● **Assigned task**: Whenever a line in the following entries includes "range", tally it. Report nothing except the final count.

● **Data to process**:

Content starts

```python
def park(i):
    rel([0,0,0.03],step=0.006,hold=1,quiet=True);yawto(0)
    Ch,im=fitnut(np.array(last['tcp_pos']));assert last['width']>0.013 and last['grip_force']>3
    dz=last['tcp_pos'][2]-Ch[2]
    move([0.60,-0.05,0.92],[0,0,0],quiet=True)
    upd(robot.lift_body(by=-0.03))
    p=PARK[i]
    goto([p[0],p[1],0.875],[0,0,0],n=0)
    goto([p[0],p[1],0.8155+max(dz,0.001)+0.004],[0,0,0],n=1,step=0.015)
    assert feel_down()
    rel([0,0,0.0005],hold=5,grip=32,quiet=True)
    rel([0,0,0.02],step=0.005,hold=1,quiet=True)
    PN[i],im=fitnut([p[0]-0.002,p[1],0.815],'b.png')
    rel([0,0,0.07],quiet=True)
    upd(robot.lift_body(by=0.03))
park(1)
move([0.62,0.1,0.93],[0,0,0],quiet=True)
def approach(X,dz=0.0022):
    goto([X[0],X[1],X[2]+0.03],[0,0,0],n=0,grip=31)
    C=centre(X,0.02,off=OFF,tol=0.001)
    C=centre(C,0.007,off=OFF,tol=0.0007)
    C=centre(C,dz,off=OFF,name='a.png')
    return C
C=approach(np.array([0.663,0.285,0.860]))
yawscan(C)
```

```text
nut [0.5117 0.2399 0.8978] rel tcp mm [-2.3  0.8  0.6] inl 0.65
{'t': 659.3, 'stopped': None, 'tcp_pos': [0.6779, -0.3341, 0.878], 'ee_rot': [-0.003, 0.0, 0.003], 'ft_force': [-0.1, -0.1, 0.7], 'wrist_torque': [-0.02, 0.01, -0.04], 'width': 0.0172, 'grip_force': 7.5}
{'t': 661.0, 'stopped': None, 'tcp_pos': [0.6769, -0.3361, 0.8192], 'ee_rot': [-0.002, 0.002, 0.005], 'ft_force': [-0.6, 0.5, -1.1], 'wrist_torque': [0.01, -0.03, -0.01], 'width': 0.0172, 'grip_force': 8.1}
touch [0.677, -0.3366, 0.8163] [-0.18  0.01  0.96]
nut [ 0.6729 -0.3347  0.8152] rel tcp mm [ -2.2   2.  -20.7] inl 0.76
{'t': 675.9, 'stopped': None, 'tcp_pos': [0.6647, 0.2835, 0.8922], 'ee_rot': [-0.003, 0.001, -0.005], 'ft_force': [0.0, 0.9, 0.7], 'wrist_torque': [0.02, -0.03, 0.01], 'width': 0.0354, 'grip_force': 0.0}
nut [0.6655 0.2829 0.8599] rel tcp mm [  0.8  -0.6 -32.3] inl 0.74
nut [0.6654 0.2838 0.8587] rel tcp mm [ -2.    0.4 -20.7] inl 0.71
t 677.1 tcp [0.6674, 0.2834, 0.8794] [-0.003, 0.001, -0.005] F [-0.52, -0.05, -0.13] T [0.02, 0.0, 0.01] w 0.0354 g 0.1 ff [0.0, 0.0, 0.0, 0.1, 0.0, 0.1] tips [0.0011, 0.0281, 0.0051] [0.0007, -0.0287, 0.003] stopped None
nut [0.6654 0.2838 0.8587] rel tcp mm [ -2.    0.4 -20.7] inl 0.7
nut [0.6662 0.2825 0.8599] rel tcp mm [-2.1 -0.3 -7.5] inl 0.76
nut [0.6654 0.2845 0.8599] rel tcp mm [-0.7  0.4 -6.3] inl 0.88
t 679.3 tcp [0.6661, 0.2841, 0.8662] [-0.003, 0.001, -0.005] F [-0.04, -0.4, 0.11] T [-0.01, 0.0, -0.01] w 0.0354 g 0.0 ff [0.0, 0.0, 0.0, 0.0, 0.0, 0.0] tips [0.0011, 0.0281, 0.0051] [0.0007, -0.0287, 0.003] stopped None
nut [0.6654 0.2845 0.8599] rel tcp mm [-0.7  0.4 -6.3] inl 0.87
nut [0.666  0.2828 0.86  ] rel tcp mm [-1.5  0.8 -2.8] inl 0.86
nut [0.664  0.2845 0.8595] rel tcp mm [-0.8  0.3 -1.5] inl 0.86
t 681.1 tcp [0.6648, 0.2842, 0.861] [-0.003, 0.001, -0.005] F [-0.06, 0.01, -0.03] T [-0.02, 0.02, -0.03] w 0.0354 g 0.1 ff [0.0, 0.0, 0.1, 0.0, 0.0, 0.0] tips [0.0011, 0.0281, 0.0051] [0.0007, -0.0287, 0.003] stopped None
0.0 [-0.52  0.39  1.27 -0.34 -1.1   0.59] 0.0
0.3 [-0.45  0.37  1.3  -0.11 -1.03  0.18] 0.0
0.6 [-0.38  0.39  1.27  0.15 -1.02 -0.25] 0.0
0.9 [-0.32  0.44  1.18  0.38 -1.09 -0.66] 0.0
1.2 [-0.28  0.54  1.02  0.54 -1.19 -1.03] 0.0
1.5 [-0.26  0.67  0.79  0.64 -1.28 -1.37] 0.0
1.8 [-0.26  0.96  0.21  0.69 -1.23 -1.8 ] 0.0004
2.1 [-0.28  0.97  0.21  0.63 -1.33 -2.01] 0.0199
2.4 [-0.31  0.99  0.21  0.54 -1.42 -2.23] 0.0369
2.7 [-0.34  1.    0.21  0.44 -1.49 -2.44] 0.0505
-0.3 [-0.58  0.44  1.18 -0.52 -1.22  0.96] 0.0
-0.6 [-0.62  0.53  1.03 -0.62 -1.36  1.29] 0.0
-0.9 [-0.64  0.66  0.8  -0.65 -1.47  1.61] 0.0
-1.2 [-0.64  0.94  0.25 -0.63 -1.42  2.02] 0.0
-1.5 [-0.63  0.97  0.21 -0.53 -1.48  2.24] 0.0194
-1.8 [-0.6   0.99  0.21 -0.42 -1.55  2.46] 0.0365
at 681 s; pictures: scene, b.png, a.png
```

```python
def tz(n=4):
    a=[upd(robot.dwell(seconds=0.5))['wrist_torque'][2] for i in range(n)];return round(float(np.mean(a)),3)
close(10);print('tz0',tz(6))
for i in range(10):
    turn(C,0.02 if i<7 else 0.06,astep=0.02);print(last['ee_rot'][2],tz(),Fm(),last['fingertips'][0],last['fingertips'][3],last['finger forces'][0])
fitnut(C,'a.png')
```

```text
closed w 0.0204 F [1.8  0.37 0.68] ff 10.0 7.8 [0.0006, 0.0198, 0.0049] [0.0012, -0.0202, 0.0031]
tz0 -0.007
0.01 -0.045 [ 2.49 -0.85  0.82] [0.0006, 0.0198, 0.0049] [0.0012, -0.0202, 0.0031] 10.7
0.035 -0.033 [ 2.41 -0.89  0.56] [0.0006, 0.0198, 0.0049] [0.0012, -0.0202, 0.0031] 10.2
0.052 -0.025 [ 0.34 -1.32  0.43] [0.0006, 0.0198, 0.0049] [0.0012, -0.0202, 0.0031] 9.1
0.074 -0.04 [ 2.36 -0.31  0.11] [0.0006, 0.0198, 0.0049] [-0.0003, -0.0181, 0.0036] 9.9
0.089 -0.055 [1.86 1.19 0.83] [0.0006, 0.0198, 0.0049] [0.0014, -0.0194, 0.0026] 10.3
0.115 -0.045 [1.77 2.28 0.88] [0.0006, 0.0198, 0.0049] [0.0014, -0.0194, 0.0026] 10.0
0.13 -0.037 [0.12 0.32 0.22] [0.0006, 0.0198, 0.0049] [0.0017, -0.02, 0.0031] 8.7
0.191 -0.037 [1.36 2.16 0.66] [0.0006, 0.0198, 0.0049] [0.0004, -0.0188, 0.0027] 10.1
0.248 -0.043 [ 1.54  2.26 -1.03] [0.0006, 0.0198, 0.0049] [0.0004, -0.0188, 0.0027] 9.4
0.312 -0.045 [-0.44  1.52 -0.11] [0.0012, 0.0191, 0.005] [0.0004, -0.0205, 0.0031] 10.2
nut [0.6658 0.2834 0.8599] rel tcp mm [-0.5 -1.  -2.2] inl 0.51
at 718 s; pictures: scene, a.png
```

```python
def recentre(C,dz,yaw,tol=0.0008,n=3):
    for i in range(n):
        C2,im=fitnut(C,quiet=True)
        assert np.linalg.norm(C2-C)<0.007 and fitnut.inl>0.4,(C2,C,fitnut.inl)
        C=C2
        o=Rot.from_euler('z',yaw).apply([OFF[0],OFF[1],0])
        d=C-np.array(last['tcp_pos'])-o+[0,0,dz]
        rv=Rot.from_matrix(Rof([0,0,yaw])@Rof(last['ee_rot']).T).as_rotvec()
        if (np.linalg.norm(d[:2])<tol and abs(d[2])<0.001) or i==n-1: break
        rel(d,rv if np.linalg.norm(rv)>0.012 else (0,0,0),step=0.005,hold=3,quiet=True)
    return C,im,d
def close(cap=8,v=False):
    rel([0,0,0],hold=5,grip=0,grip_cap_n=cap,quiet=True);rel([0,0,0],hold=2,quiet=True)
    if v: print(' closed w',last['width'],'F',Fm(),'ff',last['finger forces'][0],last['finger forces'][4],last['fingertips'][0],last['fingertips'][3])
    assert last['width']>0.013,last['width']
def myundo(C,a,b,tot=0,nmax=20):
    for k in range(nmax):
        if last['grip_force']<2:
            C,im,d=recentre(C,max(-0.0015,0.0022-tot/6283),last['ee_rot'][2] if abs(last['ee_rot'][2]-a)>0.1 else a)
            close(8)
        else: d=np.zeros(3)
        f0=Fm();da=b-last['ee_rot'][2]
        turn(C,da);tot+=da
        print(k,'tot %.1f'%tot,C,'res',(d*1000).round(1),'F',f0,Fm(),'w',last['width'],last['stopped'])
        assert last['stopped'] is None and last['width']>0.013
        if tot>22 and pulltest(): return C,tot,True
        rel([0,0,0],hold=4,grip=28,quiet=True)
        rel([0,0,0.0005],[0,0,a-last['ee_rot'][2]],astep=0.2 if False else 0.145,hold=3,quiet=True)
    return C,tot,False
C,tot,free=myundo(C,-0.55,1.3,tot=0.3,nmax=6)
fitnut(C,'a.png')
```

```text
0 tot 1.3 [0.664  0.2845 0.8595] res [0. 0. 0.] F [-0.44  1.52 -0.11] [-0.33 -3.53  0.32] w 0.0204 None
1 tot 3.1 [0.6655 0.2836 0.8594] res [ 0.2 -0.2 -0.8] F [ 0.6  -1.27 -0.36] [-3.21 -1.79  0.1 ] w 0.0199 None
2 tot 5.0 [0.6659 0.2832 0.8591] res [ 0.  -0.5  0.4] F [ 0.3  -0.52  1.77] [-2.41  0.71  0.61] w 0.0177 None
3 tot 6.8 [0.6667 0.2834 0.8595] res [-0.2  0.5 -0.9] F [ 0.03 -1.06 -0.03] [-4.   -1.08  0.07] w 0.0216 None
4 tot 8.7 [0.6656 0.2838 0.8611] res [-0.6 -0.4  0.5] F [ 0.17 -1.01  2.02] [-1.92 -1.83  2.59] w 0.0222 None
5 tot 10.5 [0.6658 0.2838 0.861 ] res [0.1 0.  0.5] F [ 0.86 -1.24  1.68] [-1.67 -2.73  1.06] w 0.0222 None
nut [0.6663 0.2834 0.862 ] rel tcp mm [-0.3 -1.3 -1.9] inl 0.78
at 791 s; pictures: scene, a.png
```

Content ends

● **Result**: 4